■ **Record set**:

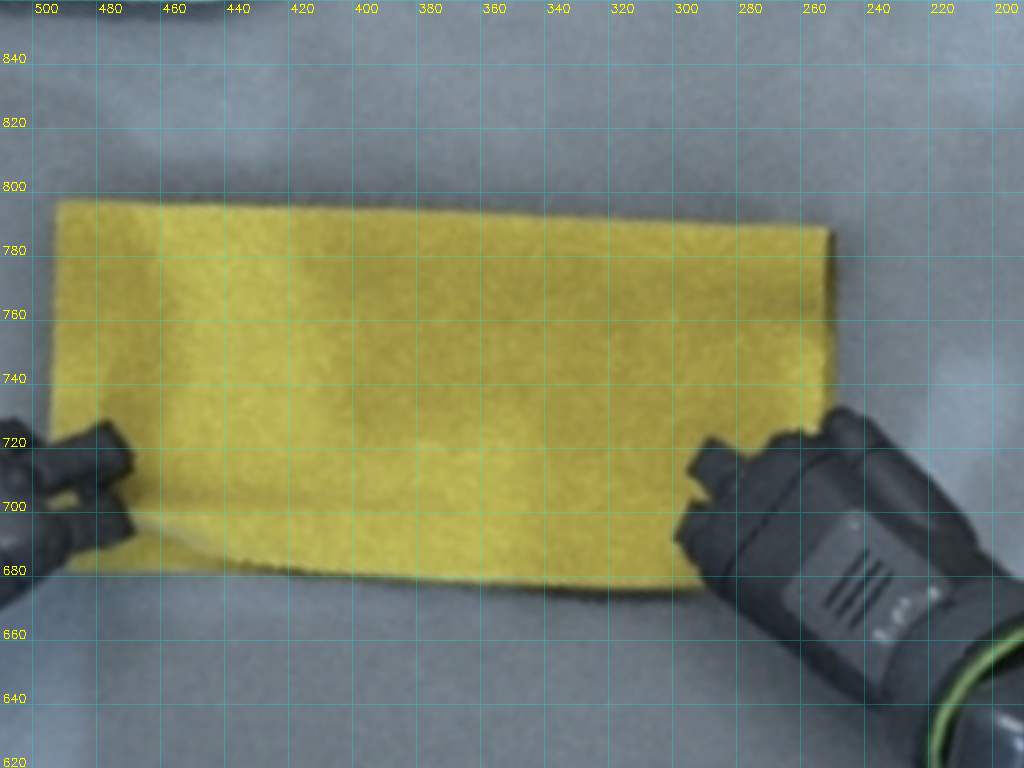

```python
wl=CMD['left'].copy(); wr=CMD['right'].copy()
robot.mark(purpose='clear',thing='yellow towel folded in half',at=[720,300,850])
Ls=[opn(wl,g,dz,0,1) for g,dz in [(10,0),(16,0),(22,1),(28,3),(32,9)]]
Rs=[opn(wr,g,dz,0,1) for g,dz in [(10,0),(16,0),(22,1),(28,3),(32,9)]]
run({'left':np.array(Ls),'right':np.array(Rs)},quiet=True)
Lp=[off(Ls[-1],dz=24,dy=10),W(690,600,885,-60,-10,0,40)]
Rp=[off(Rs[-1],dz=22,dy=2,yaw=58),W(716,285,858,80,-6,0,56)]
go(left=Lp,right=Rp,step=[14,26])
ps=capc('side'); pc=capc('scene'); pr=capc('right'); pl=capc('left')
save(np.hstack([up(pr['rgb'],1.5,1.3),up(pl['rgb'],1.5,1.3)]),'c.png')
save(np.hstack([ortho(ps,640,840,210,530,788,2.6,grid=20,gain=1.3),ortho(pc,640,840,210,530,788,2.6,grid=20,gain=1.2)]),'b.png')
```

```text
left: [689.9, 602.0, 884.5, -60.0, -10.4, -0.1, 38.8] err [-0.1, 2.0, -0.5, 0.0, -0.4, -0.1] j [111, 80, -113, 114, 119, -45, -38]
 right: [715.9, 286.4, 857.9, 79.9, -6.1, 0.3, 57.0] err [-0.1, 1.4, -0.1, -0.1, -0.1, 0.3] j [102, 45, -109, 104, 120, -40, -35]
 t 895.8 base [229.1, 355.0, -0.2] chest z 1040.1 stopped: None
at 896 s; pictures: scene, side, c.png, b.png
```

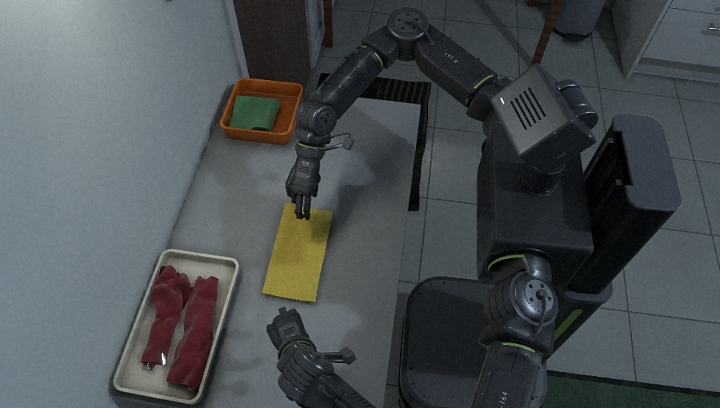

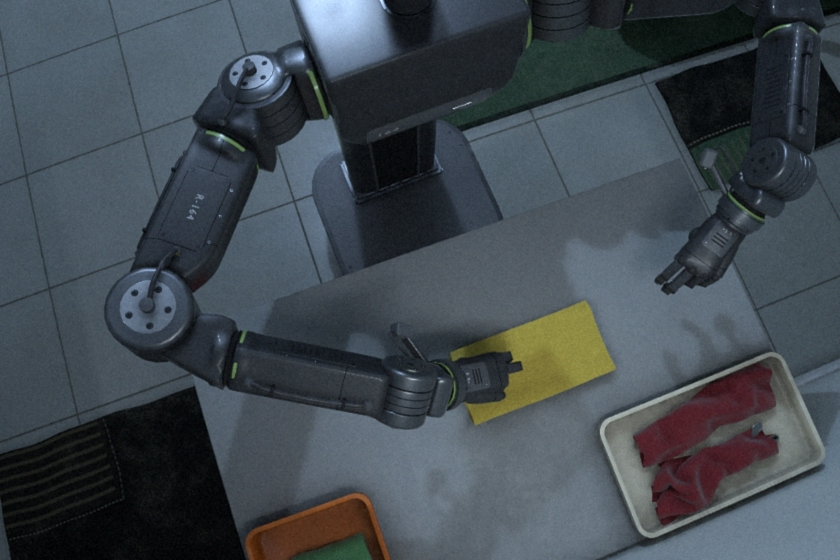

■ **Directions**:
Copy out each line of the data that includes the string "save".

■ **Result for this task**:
save(np.hstack([up(pr['rgb'],1.5,1.3),up(pl['rgb'],1.5,1.3)]),'c.png')
save(np.hstack([ortho(ps,640,840,210,530,788,2.6,grid=20,gain=1.3),ortho(pc,640,840,210,530,788,2.6,grid=20,gain=1.2)]),'b.png')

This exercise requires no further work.